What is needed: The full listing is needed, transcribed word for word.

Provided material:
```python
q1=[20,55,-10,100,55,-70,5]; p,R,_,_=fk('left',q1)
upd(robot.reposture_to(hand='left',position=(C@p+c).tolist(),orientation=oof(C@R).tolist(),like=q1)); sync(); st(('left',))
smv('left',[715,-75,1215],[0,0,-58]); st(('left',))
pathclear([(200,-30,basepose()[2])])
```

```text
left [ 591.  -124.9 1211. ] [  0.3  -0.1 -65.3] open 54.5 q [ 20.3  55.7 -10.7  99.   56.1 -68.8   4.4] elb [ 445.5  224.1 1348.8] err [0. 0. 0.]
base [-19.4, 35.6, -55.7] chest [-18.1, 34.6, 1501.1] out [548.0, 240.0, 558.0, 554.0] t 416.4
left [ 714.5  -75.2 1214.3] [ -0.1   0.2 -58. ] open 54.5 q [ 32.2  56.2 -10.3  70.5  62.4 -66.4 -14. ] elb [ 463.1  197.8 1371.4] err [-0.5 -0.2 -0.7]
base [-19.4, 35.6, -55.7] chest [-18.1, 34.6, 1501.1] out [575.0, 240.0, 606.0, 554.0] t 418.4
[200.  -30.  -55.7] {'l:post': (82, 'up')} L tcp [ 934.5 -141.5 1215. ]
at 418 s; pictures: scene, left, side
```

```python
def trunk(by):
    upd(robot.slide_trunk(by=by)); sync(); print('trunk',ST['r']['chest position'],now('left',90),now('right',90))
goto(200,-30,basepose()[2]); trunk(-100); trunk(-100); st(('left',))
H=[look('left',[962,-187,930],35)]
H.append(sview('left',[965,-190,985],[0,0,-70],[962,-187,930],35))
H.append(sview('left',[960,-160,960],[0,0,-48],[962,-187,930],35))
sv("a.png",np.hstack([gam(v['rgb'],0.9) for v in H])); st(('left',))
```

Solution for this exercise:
```python
q1=[20,55,-10,100,55,-70,5]; p,R,_,_=fk('left',q1)
upd(robot.reposture_to(hand='left',position=(C@p+c).tolist(),orientation=oof(C@R).tolist(),like=q1)); sync(); st(('left',))
smv('left',[715,-75,1215],[0,0,-58]); st(('left',))
pathclear([(200,-30,basepose()[2])])
```

```text
left [ 591.  -124.9 1211. ] [  0.3  -0.1 -65.3] open 54.5 q [ 20.3  55.7 -10.7  99.   56.1 -68.8   4.4] elb [ 445.5  224.1 1348.8] err [0. 0. 0.]
base [-19.4, 35.6, -55.7] chest [-18.1, 34.6, 1501.1] out [548.0, 240.0, 558.0, 554.0] t 416.4
left [ 714.5  -75.2 1214.3] [ -0.1   0.2 -58. ] open 54.5 q [ 32.2  56.2 -10.3  70.5  62.4 -66.4 -14. ] elb [ 463.1  197.8 1371.4] err [-0.5 -0.2 -0.7]
base [-19.4, 35.6, -55.7] chest [-18.1, 34.6, 1501.1] out [575.0, 240.0, 606.0, 554.0] t 418.4
[200.  -30.  -55.7] {'l:post': (82, 'up')} L tcp [ 934.5 -141.5 1215. ]
at 418 s; pictures: scene, left, side
```

```python
def trunk(by):
    upd(robot.slide_trunk(by=by)); sync(); print('trunk',ST['r']['chest position'],now('left',90),now('right',90))
goto(200,-30,basepose()[2]); trunk(-100); trunk(-100); st(('left',))
H=[look('left',[962,-187,930],35)]
H.append(sview('left',[965,-190,985],[0,0,-70],[962,-187,930],35))
H.append(sview('left',[960,-160,960],[0,0,-48],[962,-187,930],35))
sv("a.png",np.hstack([gam(v['rgb'],0.9) for v in H])); st(('left',))
```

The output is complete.